It’s been almost exactly a year since Cloudera launched Apache Kafka as a fully supported component of Cloudera Enterprise. If nothing else, the last twelve months of Kafka’s history are a poignant reminder of the blistering pace at which new open source projects can achieve prominence and near ubiquity within big data technology stacks. Fittingly, Kafka was one of the charter members of Cloudera Labs, our incubator for new technologies within the Apache Hadoop ecosystem. Since then, Kafka has become both a first-class citizen within Hadoop and a near-essential ingredient in the stream processing architectures now dominating big data IT initiatives in 2016.

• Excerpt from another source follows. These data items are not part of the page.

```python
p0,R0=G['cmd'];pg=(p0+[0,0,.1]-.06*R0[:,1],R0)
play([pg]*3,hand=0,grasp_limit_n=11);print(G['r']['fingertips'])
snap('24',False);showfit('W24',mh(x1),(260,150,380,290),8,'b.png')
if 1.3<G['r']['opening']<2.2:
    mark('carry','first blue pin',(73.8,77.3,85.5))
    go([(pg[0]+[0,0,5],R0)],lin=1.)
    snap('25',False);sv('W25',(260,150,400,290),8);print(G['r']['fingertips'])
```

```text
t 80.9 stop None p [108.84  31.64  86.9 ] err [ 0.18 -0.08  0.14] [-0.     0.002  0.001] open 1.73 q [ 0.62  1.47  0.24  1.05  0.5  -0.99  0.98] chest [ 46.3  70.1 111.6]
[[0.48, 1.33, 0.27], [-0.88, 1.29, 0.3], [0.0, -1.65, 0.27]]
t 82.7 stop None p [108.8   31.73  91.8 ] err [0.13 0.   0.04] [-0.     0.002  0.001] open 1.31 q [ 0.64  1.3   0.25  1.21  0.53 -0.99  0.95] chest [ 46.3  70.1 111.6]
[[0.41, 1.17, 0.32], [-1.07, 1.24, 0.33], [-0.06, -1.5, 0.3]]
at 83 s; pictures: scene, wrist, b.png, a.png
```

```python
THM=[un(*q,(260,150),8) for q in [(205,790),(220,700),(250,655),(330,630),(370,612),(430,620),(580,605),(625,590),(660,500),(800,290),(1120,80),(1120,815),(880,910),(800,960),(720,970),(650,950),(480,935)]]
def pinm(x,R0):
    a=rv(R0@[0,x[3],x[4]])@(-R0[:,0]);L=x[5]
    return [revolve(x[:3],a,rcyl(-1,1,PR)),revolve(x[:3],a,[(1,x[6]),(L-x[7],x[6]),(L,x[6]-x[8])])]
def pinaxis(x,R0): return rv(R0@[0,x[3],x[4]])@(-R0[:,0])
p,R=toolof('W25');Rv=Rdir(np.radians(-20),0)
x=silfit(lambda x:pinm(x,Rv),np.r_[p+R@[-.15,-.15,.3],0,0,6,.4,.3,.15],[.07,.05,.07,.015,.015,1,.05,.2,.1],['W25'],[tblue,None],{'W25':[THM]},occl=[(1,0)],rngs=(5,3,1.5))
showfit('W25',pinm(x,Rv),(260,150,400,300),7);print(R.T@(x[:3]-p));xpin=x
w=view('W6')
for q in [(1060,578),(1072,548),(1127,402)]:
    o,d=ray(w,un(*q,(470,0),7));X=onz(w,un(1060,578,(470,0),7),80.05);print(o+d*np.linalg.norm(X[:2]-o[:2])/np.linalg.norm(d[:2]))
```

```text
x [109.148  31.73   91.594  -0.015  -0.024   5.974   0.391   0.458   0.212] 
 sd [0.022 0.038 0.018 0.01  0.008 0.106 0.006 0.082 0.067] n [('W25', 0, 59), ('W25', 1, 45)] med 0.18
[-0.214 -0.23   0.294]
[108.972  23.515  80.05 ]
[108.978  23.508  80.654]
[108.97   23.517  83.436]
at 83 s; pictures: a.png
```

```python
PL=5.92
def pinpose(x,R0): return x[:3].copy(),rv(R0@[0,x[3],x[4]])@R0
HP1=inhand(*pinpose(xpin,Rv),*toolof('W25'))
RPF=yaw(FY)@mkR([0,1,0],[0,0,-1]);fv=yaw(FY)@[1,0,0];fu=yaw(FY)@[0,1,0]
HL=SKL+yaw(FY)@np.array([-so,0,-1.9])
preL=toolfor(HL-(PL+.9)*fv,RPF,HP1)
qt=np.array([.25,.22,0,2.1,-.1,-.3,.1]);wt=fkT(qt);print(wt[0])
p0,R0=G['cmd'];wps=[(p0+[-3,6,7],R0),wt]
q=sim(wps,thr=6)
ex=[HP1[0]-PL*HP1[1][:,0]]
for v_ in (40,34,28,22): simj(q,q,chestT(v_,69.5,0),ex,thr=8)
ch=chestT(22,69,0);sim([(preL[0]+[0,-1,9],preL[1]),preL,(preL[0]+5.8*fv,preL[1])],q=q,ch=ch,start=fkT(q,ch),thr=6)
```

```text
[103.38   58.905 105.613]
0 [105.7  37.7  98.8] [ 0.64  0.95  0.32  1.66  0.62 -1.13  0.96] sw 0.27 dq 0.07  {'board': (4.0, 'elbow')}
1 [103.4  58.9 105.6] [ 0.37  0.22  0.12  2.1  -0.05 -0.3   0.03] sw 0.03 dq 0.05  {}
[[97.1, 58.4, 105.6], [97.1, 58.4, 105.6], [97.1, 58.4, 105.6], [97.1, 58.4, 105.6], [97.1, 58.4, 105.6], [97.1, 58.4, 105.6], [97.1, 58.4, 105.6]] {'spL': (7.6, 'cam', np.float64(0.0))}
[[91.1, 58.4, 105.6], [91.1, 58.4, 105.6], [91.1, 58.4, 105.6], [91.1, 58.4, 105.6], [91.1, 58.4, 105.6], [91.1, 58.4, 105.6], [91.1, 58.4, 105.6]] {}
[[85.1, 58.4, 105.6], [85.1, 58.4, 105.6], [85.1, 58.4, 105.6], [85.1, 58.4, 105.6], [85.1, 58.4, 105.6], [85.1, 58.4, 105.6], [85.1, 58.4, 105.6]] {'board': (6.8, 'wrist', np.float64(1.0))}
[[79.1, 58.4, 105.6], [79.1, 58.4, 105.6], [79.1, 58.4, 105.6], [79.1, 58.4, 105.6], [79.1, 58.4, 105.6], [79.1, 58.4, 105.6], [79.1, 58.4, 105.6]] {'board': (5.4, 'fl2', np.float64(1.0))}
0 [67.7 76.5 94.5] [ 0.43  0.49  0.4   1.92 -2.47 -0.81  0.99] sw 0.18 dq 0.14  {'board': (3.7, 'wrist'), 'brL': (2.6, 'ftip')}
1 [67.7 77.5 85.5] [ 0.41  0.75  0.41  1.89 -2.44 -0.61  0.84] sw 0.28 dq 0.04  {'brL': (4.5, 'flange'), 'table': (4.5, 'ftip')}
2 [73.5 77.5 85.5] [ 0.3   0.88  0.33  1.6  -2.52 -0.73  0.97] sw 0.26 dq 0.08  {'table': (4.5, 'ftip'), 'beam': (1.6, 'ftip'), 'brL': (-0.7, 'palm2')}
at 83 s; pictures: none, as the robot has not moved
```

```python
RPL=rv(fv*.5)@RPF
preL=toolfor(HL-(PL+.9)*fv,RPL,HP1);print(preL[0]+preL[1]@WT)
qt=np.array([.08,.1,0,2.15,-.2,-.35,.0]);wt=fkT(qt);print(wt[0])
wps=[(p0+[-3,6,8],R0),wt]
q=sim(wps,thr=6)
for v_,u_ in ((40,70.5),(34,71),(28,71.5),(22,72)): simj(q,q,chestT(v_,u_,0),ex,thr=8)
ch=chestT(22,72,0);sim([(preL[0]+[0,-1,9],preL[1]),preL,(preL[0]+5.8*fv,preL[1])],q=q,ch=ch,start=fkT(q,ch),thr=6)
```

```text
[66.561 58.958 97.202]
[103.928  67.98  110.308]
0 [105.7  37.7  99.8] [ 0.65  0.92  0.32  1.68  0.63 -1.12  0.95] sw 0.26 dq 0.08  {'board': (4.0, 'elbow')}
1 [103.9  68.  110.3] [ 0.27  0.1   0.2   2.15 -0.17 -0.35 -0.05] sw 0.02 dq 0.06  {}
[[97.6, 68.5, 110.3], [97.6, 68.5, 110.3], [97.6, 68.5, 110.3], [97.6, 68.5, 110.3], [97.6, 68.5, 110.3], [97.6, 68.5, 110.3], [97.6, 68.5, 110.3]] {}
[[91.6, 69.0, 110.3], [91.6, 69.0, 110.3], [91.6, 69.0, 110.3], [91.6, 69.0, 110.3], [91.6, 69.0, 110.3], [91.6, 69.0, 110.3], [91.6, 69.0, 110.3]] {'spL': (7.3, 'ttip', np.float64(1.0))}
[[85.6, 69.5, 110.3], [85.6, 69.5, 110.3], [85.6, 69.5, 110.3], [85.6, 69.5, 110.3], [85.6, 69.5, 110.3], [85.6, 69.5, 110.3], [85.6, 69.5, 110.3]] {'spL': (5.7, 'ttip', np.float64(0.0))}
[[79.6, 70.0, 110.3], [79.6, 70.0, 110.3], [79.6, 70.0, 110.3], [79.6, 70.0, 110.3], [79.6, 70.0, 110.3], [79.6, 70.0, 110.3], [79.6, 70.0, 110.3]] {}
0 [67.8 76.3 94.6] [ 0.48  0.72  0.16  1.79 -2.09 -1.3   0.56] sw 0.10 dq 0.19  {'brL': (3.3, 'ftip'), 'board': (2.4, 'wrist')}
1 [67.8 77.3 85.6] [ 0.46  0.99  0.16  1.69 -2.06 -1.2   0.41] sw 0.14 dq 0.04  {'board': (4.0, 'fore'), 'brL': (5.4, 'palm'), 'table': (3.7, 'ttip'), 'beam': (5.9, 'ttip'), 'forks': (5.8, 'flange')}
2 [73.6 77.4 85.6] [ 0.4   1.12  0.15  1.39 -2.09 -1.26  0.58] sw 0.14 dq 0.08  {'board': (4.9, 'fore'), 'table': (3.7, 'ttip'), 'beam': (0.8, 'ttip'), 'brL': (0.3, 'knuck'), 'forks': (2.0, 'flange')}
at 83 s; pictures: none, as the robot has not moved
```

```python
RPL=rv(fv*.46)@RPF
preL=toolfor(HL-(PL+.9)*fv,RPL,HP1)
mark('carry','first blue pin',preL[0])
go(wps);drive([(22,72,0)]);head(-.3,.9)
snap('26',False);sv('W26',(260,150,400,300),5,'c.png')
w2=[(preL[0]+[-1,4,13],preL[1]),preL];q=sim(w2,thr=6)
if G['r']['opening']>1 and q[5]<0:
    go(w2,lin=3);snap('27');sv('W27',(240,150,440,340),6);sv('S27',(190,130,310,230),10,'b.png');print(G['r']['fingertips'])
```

Today, we’re launching Kafka 2.0, together with Cloudera Enterprise 5.5.2. While Kafka remains a young technology in the now 10-year-old Hadoop ecosystem, it has unequivocally reached the point of being enterprise-grade software, suitable for mission critical deployments. For me, Kafka reaching this milestone is validated by the huge demand we see from Fortune 1000s and other organizations wanting to put Kafka into production within weeks of our planned release, which brings the critical security and multi-tenancy features that we’d expect see in a version 2 release.
Kafka’s pedigree as the ‘consumer grade’ data collection infrastructure developed at LinkedIn (where it processed over 800 billion events per day), gave it a wide berth to be deployed by R&D groups and in IT pilot projects. But it’s the real-world deployments of Kafka by our production customers where the proverbial rubber meets the road; where delivering a message on time and to the right place can literally mean the difference between life and death. Whether it’s Cisco detecting fraud in WebEx, Cox Automotive monitoring critical IT infrastructure, or Cerner Health detecting dangerous blood infections and saving hundreds of lives in the process, Kafka continues to prove itself in data pipelines where continuous, reliable, low-latency data processing is a hard requirement.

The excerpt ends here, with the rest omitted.